Global oil prices fell on Monday after U.S. and Russian officials reached a weekend deal to strip Syria of chemical weapons, easing investor worries.
Also pressuring oil prices, Iran's new atomic energy chief
said his country wants to settle a decade-old nuclear dispute
with the West.
"The market is clearly taking out the risk premium it had
afforded to the potential of military action" on Syria, said
Andy Lebow, vice president at Jefferies Bache in New York. He
also cited Iran's softer tone as a factor pulling Brent down.
U.S. President Barack Obama said he would retain the
military option if Damascus fails to follow a U.N. disarmament
plan drawn up by Washington and Moscow. On Sunday, Syrian
warplanes and artillery bombarded rebel suburbs of the capital.
Brent crude
has fallen by $7 from the six-month high of $117.34 a barrel reached in
late August on worries about a possible U.S. military strike against
Syria and on unrest in Libya that has reduced production there to a
post-war low of 150,000 barrels per day.
Brent crude for delivery in November fell by $1.63
to settle at $110.07 a barrel, paring losses after losing nearly
$3 to hit $108.73, its weakest level since Aug. 12.
Brent closed below its 50-day moving average of $110.31, the
first time it had done so since early July.
U.S. oil for October delivery fell by $1.62 a barrel
to close at $106.59 after hitting a low of $106.10 earlier in
the session.
Brent's premium over U.S. crude
narrowed by more than $1 from Friday's close to settle at $3.48. During
the session the spread between the two benchmarks hit a low of $2.94,
the smallest premium since Aug. 20.
Both benchmarks sold off further in post-settlement trading.
RBOB gasoline futures
fell by around 5 cents to $2.719 per gallon as a seasonal change in
specifications for delivery in the New York harbor from summer grade to
winter grade gasoline left the market plentifully supplied with both
grades.
"It's a combination of plentiful supplies and the fact that
you can't put the excess summer grade into storage," said
Stephen Schork, editor of The Schork Report in Villanova,
Pennsylvania.
On Monday, a spokesman for Libyan protesters denied Libyan
media reports that striking workers in the east of the country
had reached a deal to reopen export terminals.

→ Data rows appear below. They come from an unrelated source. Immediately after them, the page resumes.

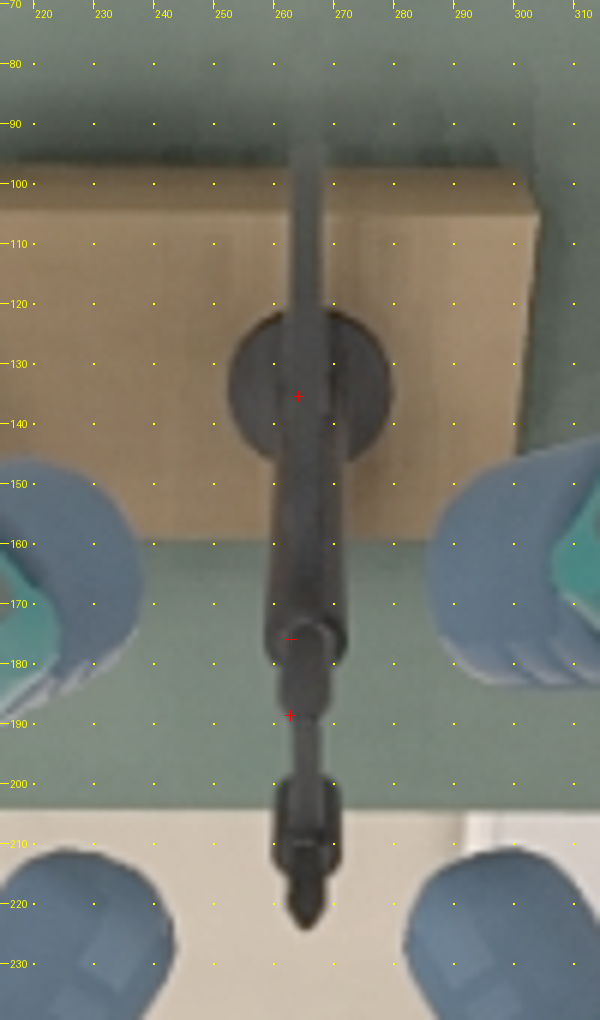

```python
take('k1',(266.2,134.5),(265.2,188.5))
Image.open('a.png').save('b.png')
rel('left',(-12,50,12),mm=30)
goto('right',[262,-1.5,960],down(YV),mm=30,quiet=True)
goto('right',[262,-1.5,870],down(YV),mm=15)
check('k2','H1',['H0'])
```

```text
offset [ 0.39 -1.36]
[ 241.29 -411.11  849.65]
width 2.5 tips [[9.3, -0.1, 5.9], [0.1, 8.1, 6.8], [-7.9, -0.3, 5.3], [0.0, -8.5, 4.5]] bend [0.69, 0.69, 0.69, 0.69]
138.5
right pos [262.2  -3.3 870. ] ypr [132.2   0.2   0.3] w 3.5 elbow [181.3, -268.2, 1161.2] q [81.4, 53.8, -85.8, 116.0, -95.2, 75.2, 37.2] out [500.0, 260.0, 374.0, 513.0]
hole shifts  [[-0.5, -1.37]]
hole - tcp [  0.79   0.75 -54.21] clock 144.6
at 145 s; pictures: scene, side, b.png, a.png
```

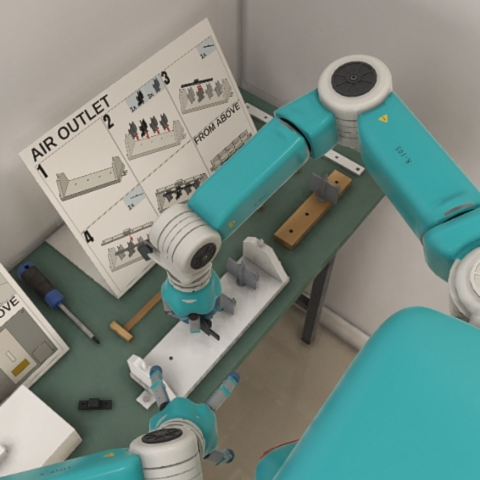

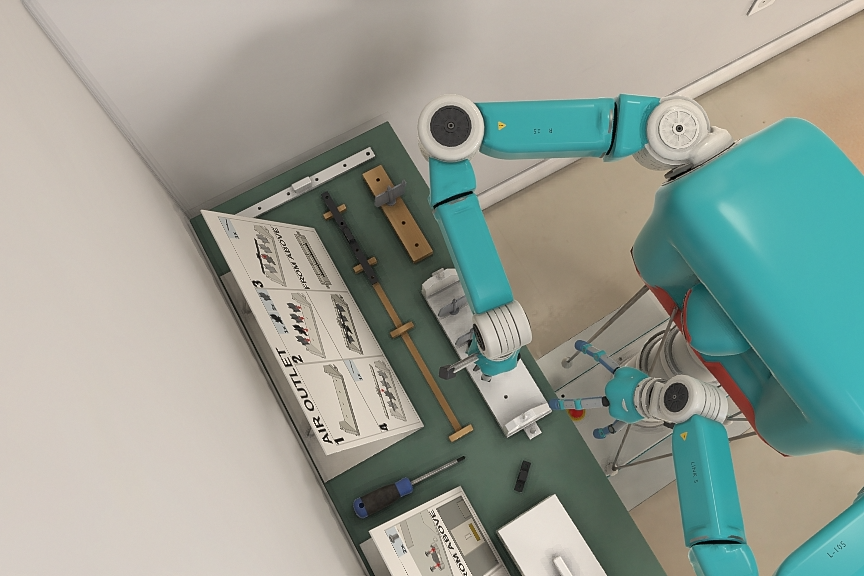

The decline in oil prices came despite a weak dollar, which
usually bolsters dollar-denominated oil prices. The dollar
hovered near a near four-week low after former U.S. Treasury
Secretary Lawrence Summers withdrew his name as a candidate to
lead the U.S. Federal Reserve.
Markets perceive Summers as relatively hawkish, and his
withdrawal suggests there could be a more gradual approach to
tightening monetary policy.
"The Larry Summers story shows you how dependent we are on
our monetary policy, and how hard it's going to be to get off
that," said Phil Flynn, an analyst at the Price Futures Group in
Chicago, Illinois.
U.S. industrial production rose in August as a bounce back
in motor vehicle assembly lifted manufacturing output, a hopeful
sign for the economy after growth got off to a slow start in the
third quarter.
"The industrial production number brought us back up on the
demand side a little bit," Flynn said.
The Federal Open Market Committee is meeting for two days
beginning on Tuesday with expectations high that policymakers
will decide to reduce the Fed's monthly $85-billion bond
purchases as they begin to end the era of cheap money that has
boosted fund flows into commodities.